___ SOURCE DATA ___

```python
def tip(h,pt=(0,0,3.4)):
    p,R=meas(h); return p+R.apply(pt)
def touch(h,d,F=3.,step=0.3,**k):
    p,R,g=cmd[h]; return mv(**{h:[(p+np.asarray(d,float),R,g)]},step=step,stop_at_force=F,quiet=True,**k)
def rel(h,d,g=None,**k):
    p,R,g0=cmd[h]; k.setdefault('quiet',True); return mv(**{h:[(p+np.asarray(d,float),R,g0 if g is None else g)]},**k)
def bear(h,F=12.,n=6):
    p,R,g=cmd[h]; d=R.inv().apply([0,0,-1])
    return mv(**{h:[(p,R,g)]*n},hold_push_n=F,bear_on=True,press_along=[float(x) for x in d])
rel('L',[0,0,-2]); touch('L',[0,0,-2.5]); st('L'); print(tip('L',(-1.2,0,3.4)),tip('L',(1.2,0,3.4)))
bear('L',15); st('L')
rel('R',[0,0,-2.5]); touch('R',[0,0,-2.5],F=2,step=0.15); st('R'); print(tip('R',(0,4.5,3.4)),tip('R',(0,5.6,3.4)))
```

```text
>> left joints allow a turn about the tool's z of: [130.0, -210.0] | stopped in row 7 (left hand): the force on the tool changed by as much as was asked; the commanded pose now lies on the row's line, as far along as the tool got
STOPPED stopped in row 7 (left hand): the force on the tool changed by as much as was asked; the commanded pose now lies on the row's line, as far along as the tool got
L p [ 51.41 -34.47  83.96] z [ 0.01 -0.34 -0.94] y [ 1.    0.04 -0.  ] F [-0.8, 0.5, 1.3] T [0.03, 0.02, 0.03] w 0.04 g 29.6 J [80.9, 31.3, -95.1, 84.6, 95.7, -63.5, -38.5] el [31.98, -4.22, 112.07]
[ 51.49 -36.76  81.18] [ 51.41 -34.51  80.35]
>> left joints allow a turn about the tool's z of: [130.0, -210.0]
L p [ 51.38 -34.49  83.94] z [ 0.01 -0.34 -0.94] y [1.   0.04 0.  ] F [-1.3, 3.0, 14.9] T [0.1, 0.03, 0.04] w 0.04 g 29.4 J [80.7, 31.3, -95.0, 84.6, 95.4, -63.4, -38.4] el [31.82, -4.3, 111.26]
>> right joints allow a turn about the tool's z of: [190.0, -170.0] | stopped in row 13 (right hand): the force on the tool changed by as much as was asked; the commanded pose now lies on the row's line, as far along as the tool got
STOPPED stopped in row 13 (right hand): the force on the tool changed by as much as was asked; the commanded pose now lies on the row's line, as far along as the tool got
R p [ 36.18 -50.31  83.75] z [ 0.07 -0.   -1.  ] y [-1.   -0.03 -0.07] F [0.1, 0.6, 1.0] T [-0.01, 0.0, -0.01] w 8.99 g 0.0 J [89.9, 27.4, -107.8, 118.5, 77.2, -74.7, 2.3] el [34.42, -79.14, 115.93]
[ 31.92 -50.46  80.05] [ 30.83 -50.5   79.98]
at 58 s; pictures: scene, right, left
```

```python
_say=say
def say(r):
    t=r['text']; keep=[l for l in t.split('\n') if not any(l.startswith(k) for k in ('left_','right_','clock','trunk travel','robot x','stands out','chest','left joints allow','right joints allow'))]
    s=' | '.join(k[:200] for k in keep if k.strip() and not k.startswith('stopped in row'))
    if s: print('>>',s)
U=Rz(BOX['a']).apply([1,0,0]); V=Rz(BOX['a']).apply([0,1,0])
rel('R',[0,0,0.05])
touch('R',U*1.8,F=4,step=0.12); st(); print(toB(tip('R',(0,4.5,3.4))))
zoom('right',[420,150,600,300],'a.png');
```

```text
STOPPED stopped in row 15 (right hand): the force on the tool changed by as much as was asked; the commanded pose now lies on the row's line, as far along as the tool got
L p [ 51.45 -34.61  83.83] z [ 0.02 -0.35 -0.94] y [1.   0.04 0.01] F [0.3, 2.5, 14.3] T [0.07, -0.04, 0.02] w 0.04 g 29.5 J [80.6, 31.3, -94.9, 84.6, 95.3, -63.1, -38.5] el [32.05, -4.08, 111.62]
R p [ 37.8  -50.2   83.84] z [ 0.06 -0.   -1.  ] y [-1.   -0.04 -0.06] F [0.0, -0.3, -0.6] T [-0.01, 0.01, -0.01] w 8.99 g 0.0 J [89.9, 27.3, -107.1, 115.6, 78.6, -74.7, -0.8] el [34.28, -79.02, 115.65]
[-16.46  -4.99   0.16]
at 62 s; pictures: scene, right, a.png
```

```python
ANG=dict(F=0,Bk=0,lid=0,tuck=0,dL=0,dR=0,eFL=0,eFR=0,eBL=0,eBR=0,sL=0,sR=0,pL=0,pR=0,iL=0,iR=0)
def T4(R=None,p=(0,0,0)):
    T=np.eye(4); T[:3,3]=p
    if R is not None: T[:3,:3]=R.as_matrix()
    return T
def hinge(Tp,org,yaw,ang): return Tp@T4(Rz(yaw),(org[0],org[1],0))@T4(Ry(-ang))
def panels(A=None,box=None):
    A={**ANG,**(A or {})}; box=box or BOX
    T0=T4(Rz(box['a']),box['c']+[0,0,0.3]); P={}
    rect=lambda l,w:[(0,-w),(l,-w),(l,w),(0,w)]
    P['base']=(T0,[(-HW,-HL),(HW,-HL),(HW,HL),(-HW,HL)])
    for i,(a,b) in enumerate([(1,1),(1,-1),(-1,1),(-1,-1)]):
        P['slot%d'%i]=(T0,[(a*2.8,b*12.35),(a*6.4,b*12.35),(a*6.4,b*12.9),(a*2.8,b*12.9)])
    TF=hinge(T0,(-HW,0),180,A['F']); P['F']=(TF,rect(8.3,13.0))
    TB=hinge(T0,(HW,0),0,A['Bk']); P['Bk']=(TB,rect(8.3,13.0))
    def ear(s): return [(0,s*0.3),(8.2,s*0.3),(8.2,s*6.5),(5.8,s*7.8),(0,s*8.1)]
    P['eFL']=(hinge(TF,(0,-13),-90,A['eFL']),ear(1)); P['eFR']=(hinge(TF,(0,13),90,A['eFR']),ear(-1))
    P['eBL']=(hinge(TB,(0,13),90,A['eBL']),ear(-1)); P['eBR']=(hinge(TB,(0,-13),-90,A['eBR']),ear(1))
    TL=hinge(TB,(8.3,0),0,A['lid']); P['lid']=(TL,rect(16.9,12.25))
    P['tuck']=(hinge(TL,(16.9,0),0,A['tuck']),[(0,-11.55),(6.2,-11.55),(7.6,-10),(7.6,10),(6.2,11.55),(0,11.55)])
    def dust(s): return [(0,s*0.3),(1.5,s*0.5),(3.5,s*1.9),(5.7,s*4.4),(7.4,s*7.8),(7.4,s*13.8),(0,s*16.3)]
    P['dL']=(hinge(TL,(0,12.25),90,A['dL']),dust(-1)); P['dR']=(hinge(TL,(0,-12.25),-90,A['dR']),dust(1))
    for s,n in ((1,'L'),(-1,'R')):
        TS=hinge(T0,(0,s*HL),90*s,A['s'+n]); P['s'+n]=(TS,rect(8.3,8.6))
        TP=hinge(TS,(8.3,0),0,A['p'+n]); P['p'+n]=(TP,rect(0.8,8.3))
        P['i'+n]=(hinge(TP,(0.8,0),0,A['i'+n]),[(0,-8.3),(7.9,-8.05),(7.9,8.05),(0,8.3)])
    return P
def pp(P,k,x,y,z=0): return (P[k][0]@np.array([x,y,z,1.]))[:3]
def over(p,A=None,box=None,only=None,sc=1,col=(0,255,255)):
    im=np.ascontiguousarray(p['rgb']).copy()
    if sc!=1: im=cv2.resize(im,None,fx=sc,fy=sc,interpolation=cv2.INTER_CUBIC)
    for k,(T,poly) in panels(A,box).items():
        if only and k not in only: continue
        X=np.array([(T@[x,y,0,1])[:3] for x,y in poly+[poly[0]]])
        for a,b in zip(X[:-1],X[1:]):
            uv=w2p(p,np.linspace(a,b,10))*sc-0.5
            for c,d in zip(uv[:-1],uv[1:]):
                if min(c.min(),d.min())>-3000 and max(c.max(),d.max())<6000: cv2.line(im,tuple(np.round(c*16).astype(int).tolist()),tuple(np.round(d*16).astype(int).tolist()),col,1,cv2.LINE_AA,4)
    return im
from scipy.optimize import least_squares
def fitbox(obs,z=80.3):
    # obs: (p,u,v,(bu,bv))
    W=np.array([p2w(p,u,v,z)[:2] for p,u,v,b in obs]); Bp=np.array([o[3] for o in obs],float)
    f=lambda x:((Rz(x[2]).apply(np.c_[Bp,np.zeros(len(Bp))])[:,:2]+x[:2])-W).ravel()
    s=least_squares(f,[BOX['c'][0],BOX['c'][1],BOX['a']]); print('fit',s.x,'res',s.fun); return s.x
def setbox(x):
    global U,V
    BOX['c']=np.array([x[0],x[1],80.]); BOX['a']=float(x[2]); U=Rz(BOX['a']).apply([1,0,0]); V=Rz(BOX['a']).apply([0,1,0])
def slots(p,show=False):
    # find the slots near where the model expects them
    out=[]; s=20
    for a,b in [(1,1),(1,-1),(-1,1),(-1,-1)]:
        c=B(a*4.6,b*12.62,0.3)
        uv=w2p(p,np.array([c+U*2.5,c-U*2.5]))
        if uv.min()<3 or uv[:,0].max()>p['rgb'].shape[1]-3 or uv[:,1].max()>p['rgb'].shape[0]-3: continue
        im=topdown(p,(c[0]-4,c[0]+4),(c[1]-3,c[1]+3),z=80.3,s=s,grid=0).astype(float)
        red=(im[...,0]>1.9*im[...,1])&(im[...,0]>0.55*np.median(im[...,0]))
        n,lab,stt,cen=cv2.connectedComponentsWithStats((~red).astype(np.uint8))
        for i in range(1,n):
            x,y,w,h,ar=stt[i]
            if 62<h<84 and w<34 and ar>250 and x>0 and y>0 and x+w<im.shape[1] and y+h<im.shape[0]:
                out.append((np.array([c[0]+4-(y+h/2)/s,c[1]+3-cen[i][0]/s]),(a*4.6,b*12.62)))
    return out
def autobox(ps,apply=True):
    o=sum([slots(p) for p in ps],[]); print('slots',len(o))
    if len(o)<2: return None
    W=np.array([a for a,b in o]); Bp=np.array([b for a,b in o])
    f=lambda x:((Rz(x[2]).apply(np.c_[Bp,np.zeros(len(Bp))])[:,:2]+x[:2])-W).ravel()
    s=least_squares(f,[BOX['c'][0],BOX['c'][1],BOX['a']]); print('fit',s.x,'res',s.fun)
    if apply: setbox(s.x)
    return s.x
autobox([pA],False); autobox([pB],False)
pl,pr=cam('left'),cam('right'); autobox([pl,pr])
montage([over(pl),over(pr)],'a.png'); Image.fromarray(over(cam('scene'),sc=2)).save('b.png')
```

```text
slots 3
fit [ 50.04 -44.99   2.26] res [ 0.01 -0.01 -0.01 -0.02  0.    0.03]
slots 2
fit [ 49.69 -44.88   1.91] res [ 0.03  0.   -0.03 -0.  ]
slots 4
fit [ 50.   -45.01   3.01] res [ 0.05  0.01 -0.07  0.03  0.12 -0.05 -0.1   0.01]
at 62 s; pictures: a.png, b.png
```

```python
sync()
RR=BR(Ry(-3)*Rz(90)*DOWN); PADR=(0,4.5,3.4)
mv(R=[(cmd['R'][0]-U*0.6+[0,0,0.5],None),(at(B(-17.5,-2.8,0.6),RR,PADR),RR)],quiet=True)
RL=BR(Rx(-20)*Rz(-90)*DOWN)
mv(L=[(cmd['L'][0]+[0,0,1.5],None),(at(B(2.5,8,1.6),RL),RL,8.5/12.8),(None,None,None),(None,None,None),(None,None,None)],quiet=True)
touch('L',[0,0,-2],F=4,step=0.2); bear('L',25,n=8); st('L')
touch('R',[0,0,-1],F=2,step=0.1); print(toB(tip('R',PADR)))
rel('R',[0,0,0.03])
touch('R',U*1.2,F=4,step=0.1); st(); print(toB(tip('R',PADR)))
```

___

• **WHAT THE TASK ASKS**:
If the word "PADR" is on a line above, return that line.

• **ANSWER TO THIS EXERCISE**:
RR=BR(Ry(-3)*Rz(90)*DOWN); PADR=(0,4.5,3.4)
mv(R=[(cmd['R'][0]-U*0.6+[0,0,0.5],None),(at(B(-17.5,-2.8,0.6),RR,PADR),RR)],quiet=True)
touch('R',[0,0,-1],F=2,step=0.1); print(toB(tip('R',PADR)))
touch('R',U*1.2,F=4,step=0.1); st(); print(toB(tip('R',PADR)))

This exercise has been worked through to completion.